Ruido. La parafernalia de Cristina es omnipresente, y la devoción por ella es palpable. Es curioso que la mayoría de los bonaerenses a los que consulto sobre el fenómeno hablen pronto y con entusiasmo sobre la soja, sobre la prosperidad, y, sobre todo, sobre el progreso. Esta última palabra, “progreso” es muy cara al bonaerense promedio, y se utiliza siempre ligada a la construcción edilicia, a las grandes obras de infraestructura, a la bonanza y a la acumulación aunque, por lo visto, desestimando otras clases de “progresos” sociales o educativos. De todos modos, algunos de los planes sociales parecen haber dado sus logros: La villa 31, por detrás de la Estación de Retiro, ha cambiado visiblemente. Hace cinco años era tan sólo un montón de casitas pequeñas, autoconstruídas, y hoy sus habitantes –muchos de ellos albañiles- les han edificado pisos encima, dos, tres y hasta cuatro pisos. ¿Cómo hacen para que no se vengan abajo? La mayoría ha rellenado los pilares con una infinidad de varillas; seguramente más de las necesarias. Un entendido en la materia me comenta que si hubieran contratado a un ingeniero, las obras les habrían salido más baratas, por el costo de los materiales. Pero de eso se trata, de un rebusque individual.
En la calle Florida, hasta hace cinco años uno era acosado en cada semáforo por una infinidad de niños que le pedían unas monedas, un cambio para poder comer. Hoy ya no puede verse eso –quizá porque estén mejor, o porque Macri los barrió para abajo de la alfombra- pero en cambio hay un sinfín de tarjeteros de casas de masajes –cazabobos, en la jerga local- que salen a la búsqueda de extranjeros para llevarlos a los establecimientos prostibularios y robarles –literalmente- todo su dinero. La policía forma parte de la estafa y si bien es algo que todo el mundo sabe, -además de cuáles son los locales que se dedican a eso- nada se ha hecho para revertirlo.
En la asunción de Cristina, hay muchas cosas que no se podrían ver en ningún otro país: que la banda presidencial sea alcanzada por su hija (¡!), como si el gobierno fuese una cuestión de familia, o el “¡te amo potra!” que le gritó durante el juramento un agradecido militante por el matrimonio igualitario, rompiendo toda proximidad a la seriedad protocolar.
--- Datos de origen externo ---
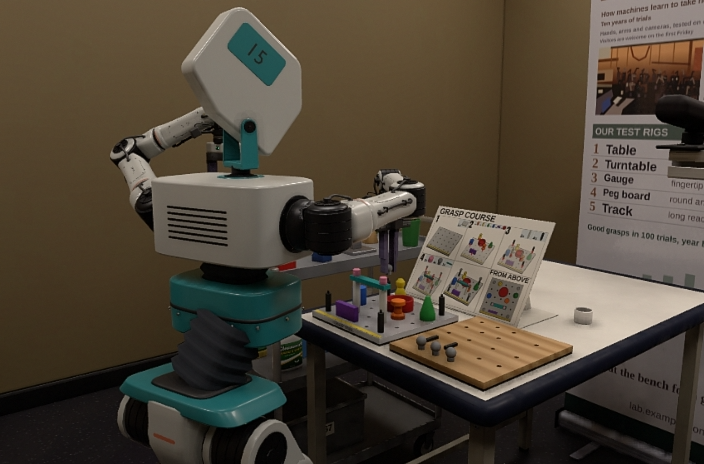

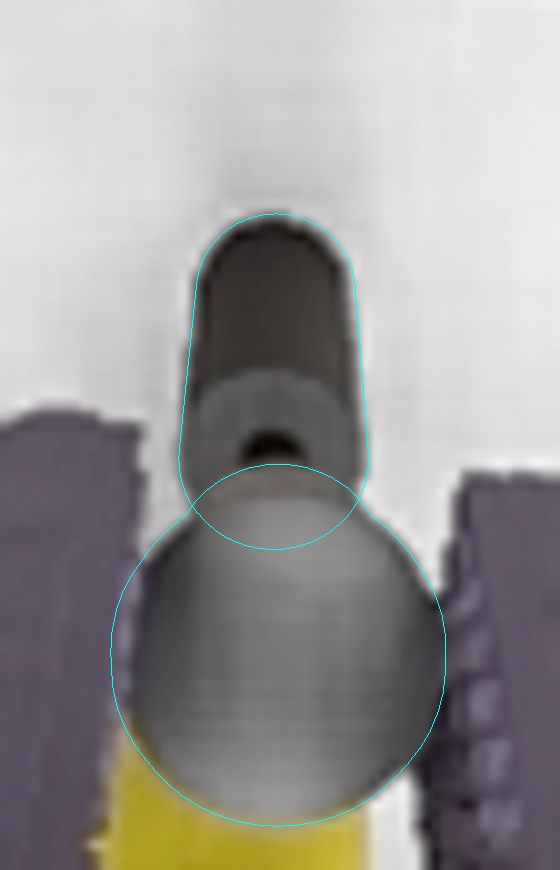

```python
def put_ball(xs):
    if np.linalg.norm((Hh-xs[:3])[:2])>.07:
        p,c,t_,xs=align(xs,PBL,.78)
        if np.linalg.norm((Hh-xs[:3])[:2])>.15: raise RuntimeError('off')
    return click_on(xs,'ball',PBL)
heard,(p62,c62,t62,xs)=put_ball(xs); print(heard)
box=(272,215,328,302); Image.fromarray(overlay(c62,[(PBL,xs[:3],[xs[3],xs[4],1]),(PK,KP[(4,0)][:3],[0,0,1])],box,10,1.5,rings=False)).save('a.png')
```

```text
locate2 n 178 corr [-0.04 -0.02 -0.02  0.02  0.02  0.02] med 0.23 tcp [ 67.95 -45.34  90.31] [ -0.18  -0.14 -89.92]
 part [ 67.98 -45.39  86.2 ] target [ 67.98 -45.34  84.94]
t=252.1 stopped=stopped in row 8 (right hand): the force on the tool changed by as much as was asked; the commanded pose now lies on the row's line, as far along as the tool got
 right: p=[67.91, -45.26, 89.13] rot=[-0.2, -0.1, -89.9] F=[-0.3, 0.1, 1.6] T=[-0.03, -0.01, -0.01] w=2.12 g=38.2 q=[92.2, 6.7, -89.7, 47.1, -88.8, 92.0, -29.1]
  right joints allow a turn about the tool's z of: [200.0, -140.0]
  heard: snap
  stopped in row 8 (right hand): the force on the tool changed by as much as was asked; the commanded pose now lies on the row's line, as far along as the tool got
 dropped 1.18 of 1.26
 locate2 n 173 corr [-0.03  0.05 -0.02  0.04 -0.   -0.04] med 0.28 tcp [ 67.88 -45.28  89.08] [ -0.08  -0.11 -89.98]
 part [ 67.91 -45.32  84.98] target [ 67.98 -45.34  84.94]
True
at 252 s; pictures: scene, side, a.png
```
Pero si hay un fenómeno realmente incomprensible para el visitante uruguayo es el sinfín de organizaciones autodenominadas “peronistas” que mueren del éxtasis por Cristina –y por Néstor, todo un mártir- y que se abocan a ellos con fanatismo ciego. Una porteña bastante avispada me comentaría más tarde que no se puede entender a las Juventudes Peronistas, “es como una barra de Boca, o de River, no podés comprenderlas desde un punto de vista ideológico o racional, porque se trata, ante todo, de una cuestión de fe.” Los cánticos no podrían ser más curiosos, entre ellos se destaca uno: “Nestor, mi buen amigooo, esta noche volveremo a estar contigoo, militaremos de corazón, somos los pibes, los soldados de Perón. No me importa lo que digan, los gorilas de Clarín, vamos todos con Cristina a liberar el país”. Cristina, más allá de todos sus logros, le ha dado al argentino la oportunidad de revivir la nostalgia masturbatoria de un pasado glorioso y próspero, de la misma manera en que lo hizo Menem en los noventa, y que llevó a que muchísimos lo continuaran votando, aún años después de que hubiera saqueado y vendido medio país. La comparación de un presidente con el otro no tiene sentido alguno ni es justa, pero sí el fervor que ambos despertaron, el fanatismo, causados en parte por un nacionalismo difícil, peligroso, que se respira constantemente. Saliendo de las multitudes enfervorecidas me escapo ensimismado, cavilando, preguntándome qué sentido tendrá ser el soldado de un cadáver.